ARSÈNE LUPIN

 

    Conocida su anterior película, Belphegor: El Fantasma Del Louvre, no esperábamos mucho del francés Jean-Paul Salomé. Y es que parece que la mayoría de nuevos directores franceses hayan aprendido en la misma escuela, porque sea cual sea la temática de sus filmes (acción, terror, comedieta) su estilo es idéntico. Me refiero a los Salomé, Louis Leterrier, Gérard Krawczyk o Gérard Pirès, por ejemplo. Cuando ves cinco minutos de cualquiera de estos films automáticamente sabes que el director es francés, lo notas. Y lo malo es que esto no es precisamente para bien: comedietas con las que no te ríes demasiado, terror que no atemoriza, acción con escasa espectacularidad...
Pero afortunadamente de vez en cuando aparecen de entre ellos algunos virtuosos como Alexandre Aja, cuya Haute Tension fue de lo mejor de Sitges 2003.

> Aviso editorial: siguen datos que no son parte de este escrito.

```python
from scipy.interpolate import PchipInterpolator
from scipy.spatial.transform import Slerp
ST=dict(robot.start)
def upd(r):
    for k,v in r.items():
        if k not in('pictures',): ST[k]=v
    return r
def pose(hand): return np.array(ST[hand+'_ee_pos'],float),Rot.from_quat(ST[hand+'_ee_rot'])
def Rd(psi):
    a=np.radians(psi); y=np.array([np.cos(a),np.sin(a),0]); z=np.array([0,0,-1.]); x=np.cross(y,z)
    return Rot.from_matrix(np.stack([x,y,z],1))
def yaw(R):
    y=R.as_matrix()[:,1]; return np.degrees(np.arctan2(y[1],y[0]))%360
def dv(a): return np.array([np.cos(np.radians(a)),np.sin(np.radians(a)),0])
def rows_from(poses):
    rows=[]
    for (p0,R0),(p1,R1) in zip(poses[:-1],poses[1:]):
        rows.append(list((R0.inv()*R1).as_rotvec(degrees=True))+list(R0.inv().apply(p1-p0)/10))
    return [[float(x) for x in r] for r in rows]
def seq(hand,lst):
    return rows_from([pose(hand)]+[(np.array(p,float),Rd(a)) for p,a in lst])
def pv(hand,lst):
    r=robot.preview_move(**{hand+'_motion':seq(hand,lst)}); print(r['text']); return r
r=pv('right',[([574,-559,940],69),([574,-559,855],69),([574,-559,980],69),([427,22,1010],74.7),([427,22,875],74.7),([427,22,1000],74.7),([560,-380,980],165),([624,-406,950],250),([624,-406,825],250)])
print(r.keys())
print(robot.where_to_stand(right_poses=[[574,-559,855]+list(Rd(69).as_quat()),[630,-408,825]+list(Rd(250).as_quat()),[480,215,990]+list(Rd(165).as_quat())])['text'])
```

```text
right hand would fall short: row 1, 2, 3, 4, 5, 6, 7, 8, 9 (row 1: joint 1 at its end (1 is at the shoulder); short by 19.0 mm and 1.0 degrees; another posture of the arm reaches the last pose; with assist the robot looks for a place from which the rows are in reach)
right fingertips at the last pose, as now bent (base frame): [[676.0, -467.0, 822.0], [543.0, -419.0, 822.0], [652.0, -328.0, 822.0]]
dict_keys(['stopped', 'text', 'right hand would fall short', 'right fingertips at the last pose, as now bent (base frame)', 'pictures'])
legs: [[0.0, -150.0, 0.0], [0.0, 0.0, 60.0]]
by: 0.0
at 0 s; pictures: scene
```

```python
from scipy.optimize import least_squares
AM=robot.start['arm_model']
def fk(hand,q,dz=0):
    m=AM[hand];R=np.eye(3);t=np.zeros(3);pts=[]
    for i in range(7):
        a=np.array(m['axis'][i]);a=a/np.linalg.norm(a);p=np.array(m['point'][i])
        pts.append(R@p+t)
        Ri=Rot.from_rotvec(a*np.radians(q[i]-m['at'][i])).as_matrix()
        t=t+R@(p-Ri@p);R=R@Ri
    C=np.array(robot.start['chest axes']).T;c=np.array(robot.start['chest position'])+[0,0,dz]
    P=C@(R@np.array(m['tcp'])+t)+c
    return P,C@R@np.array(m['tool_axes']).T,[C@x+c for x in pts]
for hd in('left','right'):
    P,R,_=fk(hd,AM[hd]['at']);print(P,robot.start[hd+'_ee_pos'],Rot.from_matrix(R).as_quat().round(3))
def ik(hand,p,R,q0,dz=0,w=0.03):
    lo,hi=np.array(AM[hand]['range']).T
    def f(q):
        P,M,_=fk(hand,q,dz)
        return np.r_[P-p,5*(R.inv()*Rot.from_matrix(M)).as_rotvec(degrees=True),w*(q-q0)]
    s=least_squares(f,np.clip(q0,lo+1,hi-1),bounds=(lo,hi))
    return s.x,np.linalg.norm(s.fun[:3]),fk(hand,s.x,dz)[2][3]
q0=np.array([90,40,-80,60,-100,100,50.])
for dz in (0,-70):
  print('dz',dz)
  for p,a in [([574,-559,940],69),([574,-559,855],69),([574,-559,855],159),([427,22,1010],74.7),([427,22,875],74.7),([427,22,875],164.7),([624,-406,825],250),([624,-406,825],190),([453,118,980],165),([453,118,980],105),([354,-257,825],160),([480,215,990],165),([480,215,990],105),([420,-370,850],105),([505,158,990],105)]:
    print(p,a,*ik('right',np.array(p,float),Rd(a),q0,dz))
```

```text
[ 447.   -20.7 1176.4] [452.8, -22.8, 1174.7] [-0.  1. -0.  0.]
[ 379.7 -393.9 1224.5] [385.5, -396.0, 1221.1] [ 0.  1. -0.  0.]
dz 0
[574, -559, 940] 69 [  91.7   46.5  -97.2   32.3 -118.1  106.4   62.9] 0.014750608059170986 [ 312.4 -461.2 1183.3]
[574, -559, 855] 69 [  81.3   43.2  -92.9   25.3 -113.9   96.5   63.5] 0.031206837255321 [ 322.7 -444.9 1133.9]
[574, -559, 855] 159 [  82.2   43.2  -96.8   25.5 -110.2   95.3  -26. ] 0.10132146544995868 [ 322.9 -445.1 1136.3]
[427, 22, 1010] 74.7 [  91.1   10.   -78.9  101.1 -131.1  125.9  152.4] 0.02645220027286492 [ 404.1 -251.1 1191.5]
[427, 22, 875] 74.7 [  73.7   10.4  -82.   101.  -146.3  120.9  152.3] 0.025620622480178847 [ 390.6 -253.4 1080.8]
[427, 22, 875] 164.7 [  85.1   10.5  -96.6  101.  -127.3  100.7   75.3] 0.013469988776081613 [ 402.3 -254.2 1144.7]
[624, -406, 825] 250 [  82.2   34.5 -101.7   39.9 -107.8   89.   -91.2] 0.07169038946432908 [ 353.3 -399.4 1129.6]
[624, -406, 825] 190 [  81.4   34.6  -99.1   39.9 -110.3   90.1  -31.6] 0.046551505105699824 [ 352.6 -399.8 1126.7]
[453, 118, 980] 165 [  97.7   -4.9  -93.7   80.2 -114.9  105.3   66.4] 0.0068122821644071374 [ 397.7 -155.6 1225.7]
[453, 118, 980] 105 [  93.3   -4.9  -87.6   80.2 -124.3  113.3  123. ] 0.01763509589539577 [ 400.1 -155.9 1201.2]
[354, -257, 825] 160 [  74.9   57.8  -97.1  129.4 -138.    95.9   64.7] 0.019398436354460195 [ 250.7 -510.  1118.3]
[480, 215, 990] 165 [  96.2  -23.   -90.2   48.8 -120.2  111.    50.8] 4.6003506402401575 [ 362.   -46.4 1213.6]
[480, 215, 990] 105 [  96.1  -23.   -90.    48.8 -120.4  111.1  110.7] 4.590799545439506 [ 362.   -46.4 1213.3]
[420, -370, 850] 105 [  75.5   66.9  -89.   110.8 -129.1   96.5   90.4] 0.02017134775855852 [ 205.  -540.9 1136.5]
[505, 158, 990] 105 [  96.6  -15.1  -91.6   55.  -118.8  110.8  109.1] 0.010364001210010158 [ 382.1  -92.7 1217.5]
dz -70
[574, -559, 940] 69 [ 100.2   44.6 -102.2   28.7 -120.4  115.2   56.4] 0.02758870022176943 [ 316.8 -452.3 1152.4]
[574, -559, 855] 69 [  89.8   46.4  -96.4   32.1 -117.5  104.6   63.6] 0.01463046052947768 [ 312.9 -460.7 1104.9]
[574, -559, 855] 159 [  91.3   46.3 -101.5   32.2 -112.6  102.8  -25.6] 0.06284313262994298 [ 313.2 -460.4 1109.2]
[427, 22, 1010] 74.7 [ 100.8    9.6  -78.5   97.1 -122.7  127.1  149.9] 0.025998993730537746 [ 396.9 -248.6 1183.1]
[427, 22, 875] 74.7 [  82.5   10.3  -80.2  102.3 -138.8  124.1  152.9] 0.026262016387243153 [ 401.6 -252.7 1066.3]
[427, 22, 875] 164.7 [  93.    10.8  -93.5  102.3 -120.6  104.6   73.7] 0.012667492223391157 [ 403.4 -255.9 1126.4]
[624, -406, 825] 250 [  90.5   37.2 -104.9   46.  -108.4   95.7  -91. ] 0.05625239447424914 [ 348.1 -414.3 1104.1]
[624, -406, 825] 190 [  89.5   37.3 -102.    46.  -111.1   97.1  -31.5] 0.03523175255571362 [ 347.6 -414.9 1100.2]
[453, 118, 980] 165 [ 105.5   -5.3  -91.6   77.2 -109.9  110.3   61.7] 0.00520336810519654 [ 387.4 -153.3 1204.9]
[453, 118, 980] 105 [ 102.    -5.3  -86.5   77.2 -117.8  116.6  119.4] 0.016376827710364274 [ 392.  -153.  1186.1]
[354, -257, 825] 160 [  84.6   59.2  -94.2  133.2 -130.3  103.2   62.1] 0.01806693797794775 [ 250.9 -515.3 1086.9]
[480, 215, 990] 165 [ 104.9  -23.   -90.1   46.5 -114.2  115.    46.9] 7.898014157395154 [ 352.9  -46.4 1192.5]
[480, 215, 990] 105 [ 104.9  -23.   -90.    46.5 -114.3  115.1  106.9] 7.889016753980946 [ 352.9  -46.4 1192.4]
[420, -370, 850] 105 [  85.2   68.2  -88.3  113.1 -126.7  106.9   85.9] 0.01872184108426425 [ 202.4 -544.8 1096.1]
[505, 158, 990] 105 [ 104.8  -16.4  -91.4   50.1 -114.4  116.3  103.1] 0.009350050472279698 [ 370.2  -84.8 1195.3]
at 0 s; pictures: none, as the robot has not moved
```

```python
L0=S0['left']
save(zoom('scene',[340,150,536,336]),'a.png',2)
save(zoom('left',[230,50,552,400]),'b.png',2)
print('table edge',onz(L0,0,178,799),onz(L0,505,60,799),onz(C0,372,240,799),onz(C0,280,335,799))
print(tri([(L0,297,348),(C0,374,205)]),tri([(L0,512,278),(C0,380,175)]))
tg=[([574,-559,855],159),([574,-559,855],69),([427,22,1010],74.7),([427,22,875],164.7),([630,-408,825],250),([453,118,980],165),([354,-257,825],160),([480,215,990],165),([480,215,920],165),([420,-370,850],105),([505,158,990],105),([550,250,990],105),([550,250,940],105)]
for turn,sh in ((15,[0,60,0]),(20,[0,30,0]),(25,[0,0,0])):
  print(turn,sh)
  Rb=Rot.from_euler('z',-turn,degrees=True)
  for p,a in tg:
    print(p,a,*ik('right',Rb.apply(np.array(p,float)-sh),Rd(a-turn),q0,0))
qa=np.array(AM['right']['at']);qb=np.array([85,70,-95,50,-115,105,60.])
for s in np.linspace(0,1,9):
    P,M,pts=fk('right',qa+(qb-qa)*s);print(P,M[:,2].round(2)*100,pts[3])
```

Centrándonos en Arsène Lupin, encontramos que empieza bien: bueno ritmo, simpática, courrente y cómplice. Esto se mantiene, más o menos, durante hora y media, que es lo que debería haber durado. Los siguientes y supérfluos 40 minutos son farragosos y prescindibles, y están allí para ofrecernos una supuesta gran sorpresa que, una vez más, no sorprende (o, al menos, estamos ya con tal deseo de que acabe la cinta que nos da igual lo que ocurra). Estos franceses caen una vez más en su reiterado error.

La historia es la conocida vida de Arsène Lupin, ladrón de guante blanco encarnado con eficiencia y simpatía por Romain Duris. Se agradece el rostro de Eva Green en el reparto, y lo completa una Kristin Scott Thomas hablando en francés e interpretando a un personaje misterioso pero vacuo.